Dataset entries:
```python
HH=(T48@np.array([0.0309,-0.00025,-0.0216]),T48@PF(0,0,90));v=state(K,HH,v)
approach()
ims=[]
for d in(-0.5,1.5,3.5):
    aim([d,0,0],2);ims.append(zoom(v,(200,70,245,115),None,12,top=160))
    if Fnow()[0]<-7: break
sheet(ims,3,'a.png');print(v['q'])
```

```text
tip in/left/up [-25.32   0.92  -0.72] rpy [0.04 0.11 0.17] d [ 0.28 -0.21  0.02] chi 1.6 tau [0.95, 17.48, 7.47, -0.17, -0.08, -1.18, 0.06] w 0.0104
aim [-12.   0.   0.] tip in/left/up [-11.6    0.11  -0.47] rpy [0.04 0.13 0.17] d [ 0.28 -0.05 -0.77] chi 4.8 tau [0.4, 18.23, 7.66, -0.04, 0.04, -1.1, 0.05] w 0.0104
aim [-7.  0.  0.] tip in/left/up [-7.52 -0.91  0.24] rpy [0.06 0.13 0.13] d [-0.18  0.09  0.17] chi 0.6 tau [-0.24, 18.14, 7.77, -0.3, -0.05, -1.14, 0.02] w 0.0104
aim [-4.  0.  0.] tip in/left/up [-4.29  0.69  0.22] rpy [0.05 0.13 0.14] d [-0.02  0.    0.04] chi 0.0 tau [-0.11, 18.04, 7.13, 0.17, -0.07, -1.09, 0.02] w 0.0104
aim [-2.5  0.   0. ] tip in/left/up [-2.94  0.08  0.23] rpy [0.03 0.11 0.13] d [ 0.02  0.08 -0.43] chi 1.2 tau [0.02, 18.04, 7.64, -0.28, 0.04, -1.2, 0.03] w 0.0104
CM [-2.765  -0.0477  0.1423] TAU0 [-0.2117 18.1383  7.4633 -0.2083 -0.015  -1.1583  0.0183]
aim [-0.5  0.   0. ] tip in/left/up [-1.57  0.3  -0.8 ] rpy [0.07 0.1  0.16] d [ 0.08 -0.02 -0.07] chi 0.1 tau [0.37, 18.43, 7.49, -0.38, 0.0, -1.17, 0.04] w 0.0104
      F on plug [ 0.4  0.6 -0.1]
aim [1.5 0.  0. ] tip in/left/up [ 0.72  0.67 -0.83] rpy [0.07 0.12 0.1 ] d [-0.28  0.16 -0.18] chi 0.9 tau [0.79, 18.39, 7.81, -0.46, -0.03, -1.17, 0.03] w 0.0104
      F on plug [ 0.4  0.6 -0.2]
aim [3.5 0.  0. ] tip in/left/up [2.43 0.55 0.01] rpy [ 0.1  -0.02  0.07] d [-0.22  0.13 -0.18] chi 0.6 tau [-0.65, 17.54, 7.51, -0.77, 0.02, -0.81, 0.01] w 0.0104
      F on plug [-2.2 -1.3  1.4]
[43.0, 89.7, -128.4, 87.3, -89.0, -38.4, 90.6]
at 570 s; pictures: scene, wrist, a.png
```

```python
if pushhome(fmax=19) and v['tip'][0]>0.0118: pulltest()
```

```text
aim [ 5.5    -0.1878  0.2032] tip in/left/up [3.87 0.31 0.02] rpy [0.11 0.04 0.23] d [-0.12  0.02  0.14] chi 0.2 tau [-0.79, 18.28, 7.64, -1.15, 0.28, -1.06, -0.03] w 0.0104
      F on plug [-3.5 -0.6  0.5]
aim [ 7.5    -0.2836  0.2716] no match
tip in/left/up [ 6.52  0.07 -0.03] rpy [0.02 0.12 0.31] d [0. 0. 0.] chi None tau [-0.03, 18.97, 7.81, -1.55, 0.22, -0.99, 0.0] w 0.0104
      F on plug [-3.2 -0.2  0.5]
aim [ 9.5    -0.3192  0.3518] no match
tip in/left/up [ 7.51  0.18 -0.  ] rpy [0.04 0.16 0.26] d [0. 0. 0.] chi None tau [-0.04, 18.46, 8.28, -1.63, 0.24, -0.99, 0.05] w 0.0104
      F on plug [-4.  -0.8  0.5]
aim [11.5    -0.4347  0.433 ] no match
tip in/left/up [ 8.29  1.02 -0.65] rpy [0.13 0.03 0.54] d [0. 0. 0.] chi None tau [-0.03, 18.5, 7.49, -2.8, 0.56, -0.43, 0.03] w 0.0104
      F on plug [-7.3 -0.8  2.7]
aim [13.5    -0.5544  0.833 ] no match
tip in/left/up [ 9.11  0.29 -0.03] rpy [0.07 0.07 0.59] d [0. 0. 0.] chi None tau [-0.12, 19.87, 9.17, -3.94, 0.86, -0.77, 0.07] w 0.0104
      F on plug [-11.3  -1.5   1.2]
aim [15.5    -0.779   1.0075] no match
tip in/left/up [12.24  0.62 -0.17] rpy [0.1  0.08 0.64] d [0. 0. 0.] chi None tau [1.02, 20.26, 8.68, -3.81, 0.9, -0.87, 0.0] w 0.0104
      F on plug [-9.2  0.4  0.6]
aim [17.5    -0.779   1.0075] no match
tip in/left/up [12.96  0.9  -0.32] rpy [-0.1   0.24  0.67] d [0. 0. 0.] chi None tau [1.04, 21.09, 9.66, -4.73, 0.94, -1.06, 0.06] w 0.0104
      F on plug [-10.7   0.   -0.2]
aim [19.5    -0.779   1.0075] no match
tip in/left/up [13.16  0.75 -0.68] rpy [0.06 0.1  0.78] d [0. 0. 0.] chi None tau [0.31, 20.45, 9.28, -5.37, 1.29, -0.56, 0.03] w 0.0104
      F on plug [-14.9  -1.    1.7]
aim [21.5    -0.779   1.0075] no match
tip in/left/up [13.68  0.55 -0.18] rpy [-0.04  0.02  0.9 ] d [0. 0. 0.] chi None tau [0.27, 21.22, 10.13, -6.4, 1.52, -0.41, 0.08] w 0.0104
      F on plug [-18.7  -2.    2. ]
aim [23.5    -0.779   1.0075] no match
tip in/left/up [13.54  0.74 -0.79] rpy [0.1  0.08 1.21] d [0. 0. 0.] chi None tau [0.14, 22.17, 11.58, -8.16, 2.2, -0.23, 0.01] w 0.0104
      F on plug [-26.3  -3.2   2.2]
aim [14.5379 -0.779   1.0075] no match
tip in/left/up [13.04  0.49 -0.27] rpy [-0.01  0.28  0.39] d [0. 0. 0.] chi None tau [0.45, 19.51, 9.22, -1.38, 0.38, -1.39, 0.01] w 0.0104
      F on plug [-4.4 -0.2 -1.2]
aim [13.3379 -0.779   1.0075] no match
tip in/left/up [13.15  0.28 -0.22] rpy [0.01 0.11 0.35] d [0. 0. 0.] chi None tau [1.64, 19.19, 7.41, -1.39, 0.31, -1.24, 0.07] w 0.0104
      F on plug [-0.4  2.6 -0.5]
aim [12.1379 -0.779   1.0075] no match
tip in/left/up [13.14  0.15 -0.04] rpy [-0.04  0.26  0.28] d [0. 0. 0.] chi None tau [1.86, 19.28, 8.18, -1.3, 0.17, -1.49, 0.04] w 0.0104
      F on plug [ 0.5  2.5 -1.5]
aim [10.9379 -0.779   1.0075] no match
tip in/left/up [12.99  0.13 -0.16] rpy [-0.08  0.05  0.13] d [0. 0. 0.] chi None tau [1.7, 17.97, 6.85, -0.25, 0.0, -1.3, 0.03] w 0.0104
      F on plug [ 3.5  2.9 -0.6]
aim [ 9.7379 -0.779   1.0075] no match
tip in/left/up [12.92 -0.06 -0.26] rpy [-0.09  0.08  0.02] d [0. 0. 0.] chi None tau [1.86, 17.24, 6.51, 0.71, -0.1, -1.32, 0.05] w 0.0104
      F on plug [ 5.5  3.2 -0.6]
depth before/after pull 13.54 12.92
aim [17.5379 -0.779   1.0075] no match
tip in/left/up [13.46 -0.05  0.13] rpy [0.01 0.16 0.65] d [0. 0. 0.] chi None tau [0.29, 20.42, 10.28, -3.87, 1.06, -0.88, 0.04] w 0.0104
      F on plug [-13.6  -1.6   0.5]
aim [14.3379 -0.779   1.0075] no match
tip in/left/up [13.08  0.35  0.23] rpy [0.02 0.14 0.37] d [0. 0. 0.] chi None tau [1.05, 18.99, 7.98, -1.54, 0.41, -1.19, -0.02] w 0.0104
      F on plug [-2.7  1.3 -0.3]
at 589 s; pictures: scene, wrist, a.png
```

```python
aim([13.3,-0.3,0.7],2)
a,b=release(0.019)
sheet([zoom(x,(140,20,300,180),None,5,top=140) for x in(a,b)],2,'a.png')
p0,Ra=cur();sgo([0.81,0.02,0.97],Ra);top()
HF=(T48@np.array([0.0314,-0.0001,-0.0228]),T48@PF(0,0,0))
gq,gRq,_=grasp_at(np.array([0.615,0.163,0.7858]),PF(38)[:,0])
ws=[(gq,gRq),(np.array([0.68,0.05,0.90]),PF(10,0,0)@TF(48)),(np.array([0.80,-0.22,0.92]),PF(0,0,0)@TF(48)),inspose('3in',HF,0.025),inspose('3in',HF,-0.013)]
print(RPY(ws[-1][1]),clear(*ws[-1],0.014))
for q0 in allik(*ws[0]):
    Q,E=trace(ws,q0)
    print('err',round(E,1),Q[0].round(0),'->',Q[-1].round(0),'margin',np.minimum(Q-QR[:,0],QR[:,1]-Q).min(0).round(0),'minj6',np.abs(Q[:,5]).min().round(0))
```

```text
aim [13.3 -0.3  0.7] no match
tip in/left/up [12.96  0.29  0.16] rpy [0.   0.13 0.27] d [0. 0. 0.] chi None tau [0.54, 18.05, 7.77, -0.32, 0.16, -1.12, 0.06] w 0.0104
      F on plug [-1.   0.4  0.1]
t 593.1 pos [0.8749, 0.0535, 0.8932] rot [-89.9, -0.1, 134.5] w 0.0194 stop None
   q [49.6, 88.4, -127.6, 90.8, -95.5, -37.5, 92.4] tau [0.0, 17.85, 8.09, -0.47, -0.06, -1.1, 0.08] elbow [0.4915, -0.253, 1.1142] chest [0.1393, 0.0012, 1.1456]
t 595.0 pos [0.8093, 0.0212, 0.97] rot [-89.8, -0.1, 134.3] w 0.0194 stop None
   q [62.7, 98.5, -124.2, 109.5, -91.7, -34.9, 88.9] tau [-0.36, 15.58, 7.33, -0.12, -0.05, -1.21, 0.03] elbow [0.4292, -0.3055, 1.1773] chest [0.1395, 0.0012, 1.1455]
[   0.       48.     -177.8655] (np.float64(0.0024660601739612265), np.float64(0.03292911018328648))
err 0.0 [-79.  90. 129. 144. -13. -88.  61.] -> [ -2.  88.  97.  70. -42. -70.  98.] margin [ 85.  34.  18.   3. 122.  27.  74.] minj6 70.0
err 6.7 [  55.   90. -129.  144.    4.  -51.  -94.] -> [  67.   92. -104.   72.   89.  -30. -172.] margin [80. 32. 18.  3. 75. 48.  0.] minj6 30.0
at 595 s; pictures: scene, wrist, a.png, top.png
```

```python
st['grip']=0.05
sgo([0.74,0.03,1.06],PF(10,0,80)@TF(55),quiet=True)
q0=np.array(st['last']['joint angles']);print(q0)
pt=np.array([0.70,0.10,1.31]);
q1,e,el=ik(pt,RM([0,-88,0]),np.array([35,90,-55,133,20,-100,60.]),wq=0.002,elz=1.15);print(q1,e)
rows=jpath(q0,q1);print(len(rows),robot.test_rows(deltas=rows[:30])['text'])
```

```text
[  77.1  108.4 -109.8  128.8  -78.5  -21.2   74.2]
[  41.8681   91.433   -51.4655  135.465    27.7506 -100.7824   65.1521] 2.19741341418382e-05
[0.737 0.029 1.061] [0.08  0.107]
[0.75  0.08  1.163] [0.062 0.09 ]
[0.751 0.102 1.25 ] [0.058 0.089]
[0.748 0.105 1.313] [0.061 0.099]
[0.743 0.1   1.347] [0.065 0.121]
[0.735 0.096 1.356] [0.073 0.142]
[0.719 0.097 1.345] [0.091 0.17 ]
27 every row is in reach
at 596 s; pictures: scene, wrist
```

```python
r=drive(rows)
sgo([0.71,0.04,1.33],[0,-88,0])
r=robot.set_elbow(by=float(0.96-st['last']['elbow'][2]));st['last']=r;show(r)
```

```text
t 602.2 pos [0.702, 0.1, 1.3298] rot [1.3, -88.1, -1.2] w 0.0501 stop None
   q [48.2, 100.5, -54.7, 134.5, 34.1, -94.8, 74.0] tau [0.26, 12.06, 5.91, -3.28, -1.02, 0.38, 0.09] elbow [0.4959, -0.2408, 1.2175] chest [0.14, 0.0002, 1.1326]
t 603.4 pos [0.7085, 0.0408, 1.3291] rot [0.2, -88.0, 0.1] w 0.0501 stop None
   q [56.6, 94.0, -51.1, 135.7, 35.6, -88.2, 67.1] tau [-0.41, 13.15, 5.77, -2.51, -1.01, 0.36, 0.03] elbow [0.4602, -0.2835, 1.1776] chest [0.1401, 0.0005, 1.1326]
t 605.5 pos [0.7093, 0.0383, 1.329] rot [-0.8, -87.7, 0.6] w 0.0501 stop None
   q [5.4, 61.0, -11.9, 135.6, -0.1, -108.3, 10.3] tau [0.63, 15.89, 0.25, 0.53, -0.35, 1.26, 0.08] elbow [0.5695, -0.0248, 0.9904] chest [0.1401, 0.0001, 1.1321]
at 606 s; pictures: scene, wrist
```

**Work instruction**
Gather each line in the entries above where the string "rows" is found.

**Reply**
rows=jpath(q0,q1);print(len(rows),robot.test_rows(deltas=rows[:30])['text'])
r=drive(rows)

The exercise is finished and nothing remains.